5. Understanding Vaccine Immunogenicity in Populations Most at Risk for HCV

The ChAd3/MVA-NSmut HCV vaccine elicited robust polyfunctional HCV-specific T cell responses in early phase I immunogenicity trials, making its lack of protection from chronic infection in the phase I/II efficacy trial puzzling. As discussed in the preceding sections, a successful HCV vaccine will likely need to better address viral diversity and potentially incorporate humoral responses to envelope glycoproteins. Another consideration is that the quality of T cell responses in phase II vaccinees may not have matched the robust responses found in earlier immunogenicity trials. Indeed, the cursory data on immune responses provided with the phase II study suggests that this is the case.
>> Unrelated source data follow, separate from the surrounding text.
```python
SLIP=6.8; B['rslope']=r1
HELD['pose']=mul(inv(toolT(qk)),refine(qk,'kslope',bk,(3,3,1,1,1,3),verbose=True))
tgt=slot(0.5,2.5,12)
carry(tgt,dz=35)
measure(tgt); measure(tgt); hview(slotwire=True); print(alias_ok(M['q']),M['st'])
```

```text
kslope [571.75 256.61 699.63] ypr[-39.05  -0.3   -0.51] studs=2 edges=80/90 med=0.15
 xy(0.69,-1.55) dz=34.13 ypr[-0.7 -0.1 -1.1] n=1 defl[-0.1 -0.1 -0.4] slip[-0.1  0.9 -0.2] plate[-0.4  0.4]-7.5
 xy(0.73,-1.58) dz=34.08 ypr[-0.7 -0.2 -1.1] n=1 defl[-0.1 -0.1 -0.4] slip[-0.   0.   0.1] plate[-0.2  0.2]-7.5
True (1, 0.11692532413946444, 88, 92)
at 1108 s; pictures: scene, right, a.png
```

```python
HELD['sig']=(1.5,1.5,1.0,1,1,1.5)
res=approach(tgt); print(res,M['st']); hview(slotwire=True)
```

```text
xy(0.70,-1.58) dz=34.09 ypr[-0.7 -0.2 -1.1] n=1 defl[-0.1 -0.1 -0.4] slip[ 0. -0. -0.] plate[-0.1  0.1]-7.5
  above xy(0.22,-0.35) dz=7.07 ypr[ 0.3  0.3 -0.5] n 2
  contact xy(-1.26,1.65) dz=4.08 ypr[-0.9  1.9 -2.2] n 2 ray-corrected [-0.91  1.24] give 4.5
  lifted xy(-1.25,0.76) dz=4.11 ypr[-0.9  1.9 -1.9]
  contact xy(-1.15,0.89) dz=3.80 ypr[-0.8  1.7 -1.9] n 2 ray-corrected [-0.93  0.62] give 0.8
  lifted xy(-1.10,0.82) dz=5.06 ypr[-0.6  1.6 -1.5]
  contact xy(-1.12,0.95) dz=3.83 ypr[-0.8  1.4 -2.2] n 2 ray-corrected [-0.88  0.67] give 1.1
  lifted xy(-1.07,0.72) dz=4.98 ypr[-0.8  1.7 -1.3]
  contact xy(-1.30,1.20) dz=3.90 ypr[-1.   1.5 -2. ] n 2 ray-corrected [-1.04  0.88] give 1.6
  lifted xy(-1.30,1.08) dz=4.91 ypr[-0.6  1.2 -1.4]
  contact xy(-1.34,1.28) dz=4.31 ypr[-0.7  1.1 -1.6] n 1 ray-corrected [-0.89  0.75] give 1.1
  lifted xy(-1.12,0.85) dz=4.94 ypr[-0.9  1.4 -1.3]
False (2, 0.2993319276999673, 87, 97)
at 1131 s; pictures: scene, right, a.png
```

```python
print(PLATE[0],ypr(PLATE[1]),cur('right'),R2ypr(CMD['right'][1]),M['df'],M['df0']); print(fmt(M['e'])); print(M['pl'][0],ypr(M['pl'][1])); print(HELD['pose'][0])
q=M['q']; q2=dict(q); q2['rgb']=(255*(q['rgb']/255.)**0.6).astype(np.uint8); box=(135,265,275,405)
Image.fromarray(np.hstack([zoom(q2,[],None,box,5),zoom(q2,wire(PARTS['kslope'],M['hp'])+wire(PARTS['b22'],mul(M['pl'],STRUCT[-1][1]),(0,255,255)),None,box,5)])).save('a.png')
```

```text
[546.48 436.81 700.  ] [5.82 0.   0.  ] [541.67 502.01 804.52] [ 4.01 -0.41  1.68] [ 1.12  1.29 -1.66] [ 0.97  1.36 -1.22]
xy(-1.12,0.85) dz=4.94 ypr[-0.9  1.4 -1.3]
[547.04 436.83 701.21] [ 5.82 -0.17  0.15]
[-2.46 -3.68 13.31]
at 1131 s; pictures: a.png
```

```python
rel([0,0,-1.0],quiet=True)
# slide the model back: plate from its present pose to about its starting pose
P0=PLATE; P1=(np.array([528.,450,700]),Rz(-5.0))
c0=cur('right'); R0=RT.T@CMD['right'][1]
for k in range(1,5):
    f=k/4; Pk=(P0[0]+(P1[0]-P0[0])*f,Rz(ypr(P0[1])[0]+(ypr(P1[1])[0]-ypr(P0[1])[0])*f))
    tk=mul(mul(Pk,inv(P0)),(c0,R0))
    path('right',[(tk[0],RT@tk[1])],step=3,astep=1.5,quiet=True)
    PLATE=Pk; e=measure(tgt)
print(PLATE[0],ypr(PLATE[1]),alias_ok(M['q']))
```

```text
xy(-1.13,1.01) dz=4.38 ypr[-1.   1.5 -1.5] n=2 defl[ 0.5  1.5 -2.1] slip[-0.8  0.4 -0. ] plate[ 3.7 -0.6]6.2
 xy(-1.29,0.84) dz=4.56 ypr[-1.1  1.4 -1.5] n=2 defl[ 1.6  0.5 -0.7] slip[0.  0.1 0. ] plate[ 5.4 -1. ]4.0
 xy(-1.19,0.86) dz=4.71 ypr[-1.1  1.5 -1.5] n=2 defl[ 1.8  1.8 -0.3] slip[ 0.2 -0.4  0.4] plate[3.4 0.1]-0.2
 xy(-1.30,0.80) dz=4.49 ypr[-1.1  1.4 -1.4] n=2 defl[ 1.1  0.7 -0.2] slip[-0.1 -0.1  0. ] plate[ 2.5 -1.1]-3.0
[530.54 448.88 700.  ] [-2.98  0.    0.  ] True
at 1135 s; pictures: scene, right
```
Whereas 100% of phase I participants had IFN-γ ELISpot responses to ≥4 of 6 HCV peptide pools spanning HCV proteins NS3-NS5 [53], only 78% of phase II participants had a measurable response to any peptide pool [48]. Similarly, the combined magnitude of peak HCV-specific IFN-γ responses after the 2nd dose of vaccine was substantially lower in the phase II trial (median 428 spot-forming cells per million PBMC in phase II trial versus 2355 in the phase I study). Reasons for the discrepant immunogenicity results are not yet known, but study population differences may have contributed, particularly with regard to injection drug use [48]. The phase II clinical trial specifically enrolled participants with a known recent history of injection drug use, while earlier phase I immunogenicity studies had excluded individuals with suspected or known injection drug use [53]. The phase II trial established the feasibility of working with PWID in a vaccine clinical trial, an important accomplishment for future HCV vaccine efficacy studies. However, it is possible that injection drug use may have adversely affected immune responses to the HCV vaccine, through mechanisms such as immunosuppressive effects of opioids or damping effects of repeated subinfectious exposure to HCV prior to vaccination, as discussed below. Fully appreciating and accounting for the immune effects of injection drug use will be important for future vaccine trials, particularly those in which PWID are a key high-risk group who could significantly benefit from prophylactic vaccines.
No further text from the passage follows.